Three public programs took place as part of the trip. The first, “The Courage to Love,” was an ecumenical gathering Aug. 21 at the amphitheater in Caesarea. Among the speakers joining Beck on the podium was Pastor John Hagee, founder of Christians United for Israel, and Rabbi Shlomo Riskin, chief rabbi of Efrat and former rabbi of Lincoln Square Synagogue in New York City. Amid criticism of his participation at the gathering in Caesarea and the main event in Jerusalem on Aug. 24, Riskin praised Beck and his followers for standing with Israel: “We are grateful for your courage to love us, stand by us, in time of our great need and danger, as rockets fall on Southern towns.”
On Aug. 22, a program in remembrance of the Holocaust, “Courage to Remember” was held at the old train station in Jerusalem.
The main event, the Restoring Courage rally, took place Aug. 24 at the Southern wall below the Temple Mount (part of the Davidson Center complex). More than 1,000 people gathered there, with another estimated crowd of 2,000 watching at large-screen TV broadcast at Safra Square, the location of the Jerusalem municipality. In addition to keynote speaker Beck, participants at the rally included Riskin, popular Israeli singer Dudu Fisher, who led the crowd in “Hatikvah,” Jerusalem Mayor Nir Barkat and Likud Member of Knesset Danny Danon.

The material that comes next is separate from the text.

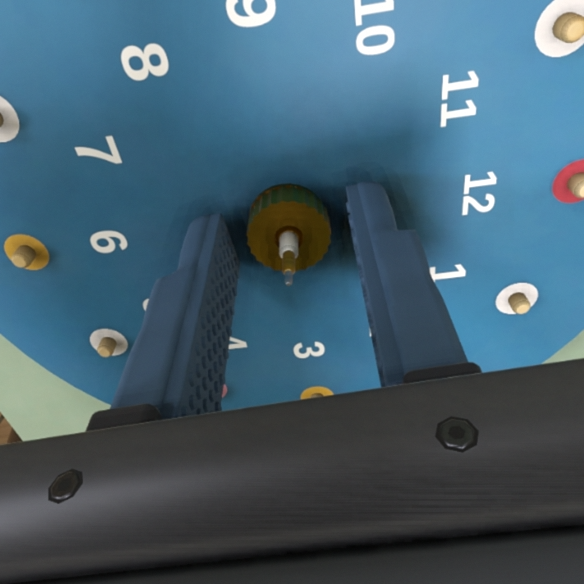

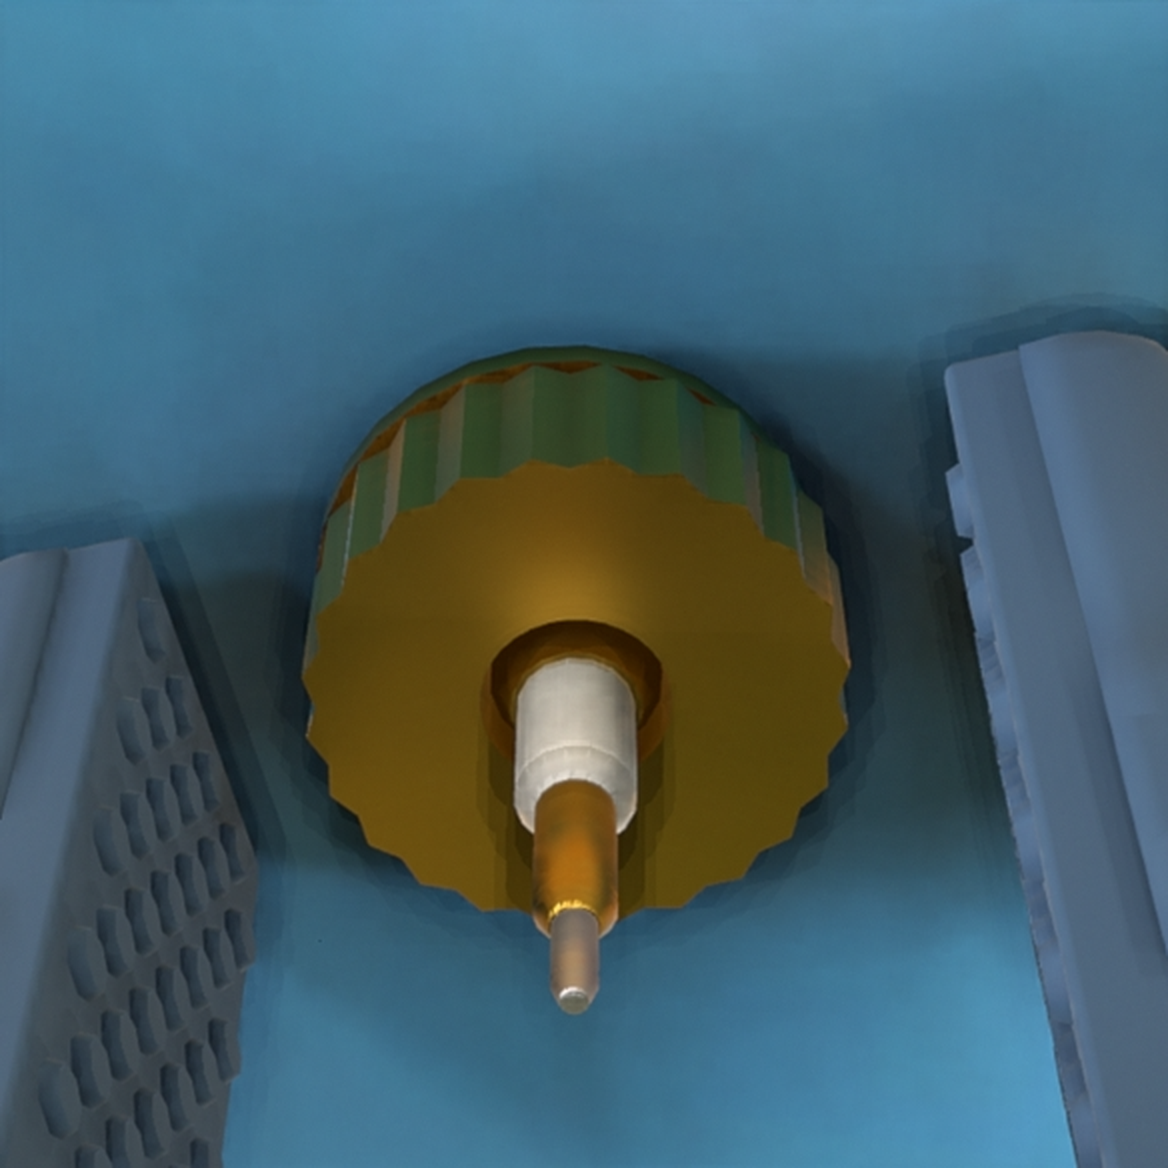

In his speech, Beck continued to praise Israel for its courage. “Ín Israel, there is more courage in one small square mile than in all of Europe,” he said. “In Israel, there is more courage in one soldier than in the combined cold hearts of all the bureaucrats in the United Nations.”
His main message was that Israel is right and critics are wrong.
During his speech, Beck announced that he is forming a global movement that will seek to defend Israel from the United Nations and human rights organizations around the world.
“So-called leaders of the world talk about human rights” while they abuse the concept’s meaning by condemning Israel and ignoring dictatorships that murder their own people. The aim of his new movement, Beck said, will be to “take back the phrase ‘human rights’ and put it back where it belongs.”
As interesting as Beck’s speeches were the reactions to his appearances here. Left-wing critics, including Peace Now that staged a protest outside the area where Wednesday’s rally took place, lambasted Beck as anti-Semitic, a self-proclaimed prophet and a threat.Writing in Ha’aretz, Yossi Sarid, former member of the Knesset and leader of the left-wing Meretz Party,Yossi Sarid said: “The visit ended yesterday, the circus is folding its tent and moving elsewhere. Let’s pray it will not return soon. Mr. Beck, don’t come back. We’re not short of dangerous wackos here.”
Interestingly, not all left-wingers were critical. MK Einat Wilf, a member of the Independence faction in the Knesset (the break-away faction from Labor) said, “If people stand with Israel, we should stand with them.” And Alan Dershowitz, wrote in a column The Huffington Post: “I disagree with much of Beck’s politics and with virtually all of his conspiracy theorizing … Yet I admire his courage … I believe him when he says, ‘If the world goes down the road of dehumanizing Jews again, then count me a Jew and come for me first.’”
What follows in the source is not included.